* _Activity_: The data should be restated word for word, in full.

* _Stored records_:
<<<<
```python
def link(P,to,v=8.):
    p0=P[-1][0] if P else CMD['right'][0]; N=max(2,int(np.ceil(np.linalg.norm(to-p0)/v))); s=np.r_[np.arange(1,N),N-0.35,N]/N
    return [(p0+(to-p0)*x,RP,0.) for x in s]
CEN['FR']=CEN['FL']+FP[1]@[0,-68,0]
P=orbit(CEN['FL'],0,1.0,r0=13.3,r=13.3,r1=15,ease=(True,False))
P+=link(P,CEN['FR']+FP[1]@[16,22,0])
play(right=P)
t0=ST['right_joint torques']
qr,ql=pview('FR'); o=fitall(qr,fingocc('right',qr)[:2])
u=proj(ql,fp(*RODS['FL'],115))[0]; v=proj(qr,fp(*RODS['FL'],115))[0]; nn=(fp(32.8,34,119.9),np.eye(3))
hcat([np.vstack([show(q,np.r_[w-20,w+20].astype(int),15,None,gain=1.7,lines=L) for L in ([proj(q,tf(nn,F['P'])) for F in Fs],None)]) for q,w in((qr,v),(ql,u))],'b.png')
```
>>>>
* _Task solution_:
```python
def link(P,to,v=8.):
    p0=P[-1][0] if P else CMD['right'][0]; N=max(2,int(np.ceil(np.linalg.norm(to-p0)/v))); s=np.r_[np.arange(1,N),N-0.35,N]/N
    return [(p0+(to-p0)*x,RP,0.) for x in s]
CEN['FR']=CEN['FL']+FP[1]@[0,-68,0]
P=orbit(CEN['FL'],0,1.0,r0=13.3,r=13.3,r1=15,ease=(True,False))
P+=link(P,CEN['FR']+FP[1]@[16,22,0])
play(right=P)
t0=ST['right_joint torques']
qr,ql=pview('FR'); o=fitall(qr,fingocc('right',qr)[:2])
u=proj(ql,fp(*RODS['FL'],115))[0]; v=proj(qr,fp(*RODS['FL'],115))[0]; nn=(fp(32.8,34,119.9),np.eye(3))
hcat([np.vstack([show(q,np.r_[w-20,w+20].astype(int),15,None,gain=1.7,lines=L) for L in ([proj(q,tf(nn,F['P'])) for F in Fs],None)]) for q,w in((qr,v),(ql,u))],'b.png')
```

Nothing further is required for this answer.